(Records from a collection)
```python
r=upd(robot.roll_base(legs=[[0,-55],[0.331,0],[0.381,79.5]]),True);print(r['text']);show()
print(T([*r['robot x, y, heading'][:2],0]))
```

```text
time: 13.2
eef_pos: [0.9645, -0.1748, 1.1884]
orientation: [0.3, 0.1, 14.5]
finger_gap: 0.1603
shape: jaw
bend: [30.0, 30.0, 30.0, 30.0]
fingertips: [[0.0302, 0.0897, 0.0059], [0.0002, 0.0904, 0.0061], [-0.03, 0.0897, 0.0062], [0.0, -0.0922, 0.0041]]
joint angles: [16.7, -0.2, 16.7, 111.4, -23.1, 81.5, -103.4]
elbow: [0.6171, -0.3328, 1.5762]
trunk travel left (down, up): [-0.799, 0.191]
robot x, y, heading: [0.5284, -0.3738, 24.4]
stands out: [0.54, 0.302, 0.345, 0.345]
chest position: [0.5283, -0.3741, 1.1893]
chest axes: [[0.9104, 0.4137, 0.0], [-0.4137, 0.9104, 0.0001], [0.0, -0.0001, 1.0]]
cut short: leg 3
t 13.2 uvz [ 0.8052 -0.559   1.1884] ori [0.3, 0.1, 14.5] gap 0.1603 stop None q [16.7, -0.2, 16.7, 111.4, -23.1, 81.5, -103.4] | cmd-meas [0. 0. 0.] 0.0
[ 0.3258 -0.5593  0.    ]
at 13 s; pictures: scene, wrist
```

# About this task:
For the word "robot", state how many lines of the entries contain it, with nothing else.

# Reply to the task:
3